MaM
charlie and i just finished the 10-hour documentary on netflix, “making a murderer.” if you liked “serial” first season, you will love this one. (so far, not entirely impressed with serial season two.)
i’m generally fascinated by court cases and facts as they unfold, so this documentary was really interesting to me. i took two law classes in college/grad school, so you’re dealing with that kind of nerd. i think it would be awesome to be a lawyer’s researcher for a respectable sounding place like Hastings Law Firm, reading up on old cases to make a connection.
slight spoilers. if you plan on watching this and plan to not google to find out what happened, now’s the time to back out.
read on…
it’s infuriating and blood-boiling to think about how the wisconsin local police and judiciary system in wisconsin failed a person not only once, but twice.

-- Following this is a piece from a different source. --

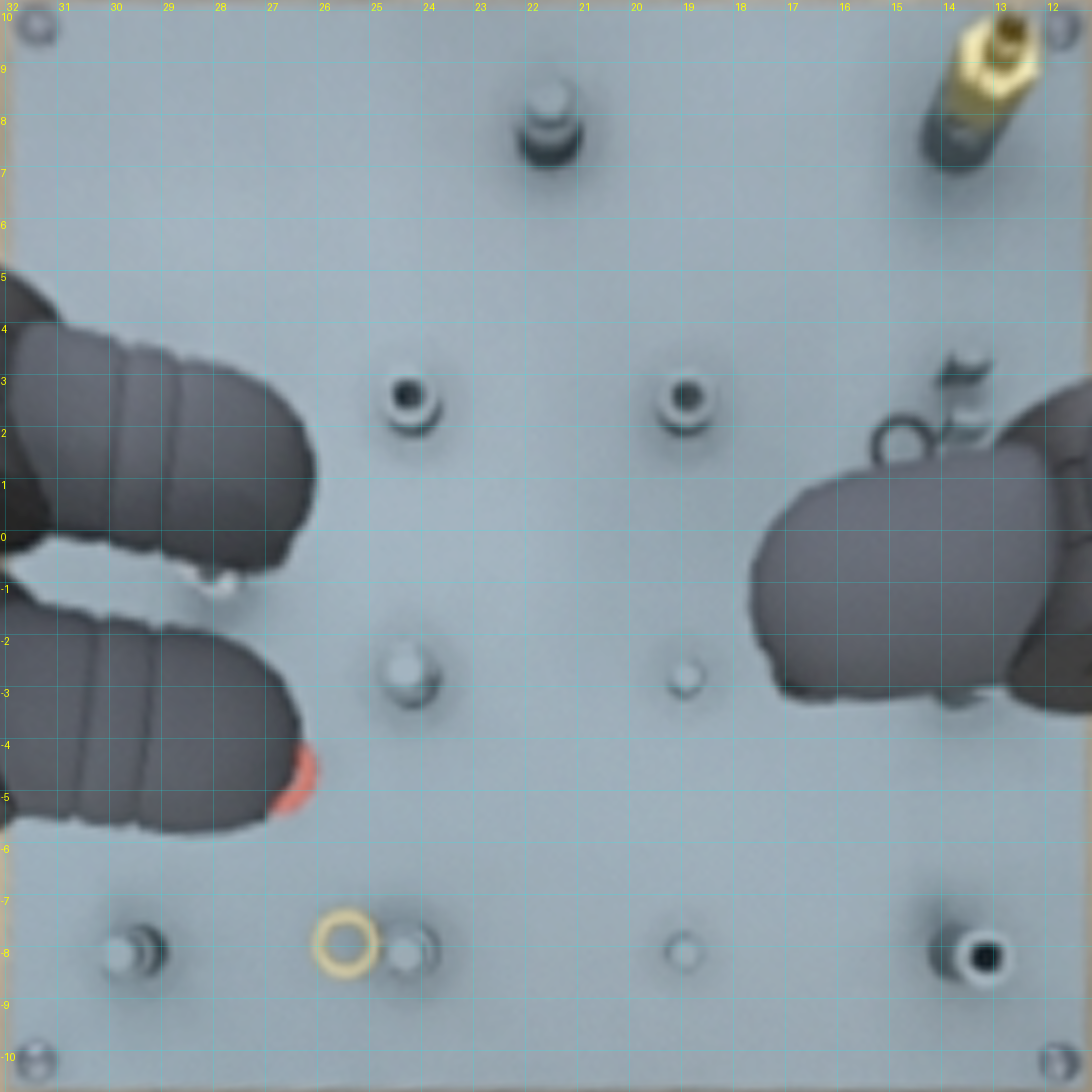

i know that this documentary was relatively one sided and contains slant, but based on what you see, and it’s pretty much court videos and interviews with people who were there, you wonder how on earth a jury decided what it decided. if you’re on a jury, you need to be certain beyond a reasonable doubt that a person is guilty. there was definitely reasonable doubt, and for the majority of a jury to be influenced by its minority peers so much is pretty ridiculous (the initial guilty vs. not guilty vs. undecided vote was 3-7-2).
i’ve never been called for jury duty (knock on wood), but i have no doubt i would be thrown out from jury selection right away. (too pacifist. too liberal. too stubborn. too smart! [haha]).
we finished today and of course i’m off on the internet looking at reddit’s theories and making of articles and checking out the impartialness of the documentary (how slanted is it?).
one thing MaM didn’t have to do much to convince me of: government is sketchy even in local yokel wisconsin. (and this coming from local yokel neighbor, minnesota.)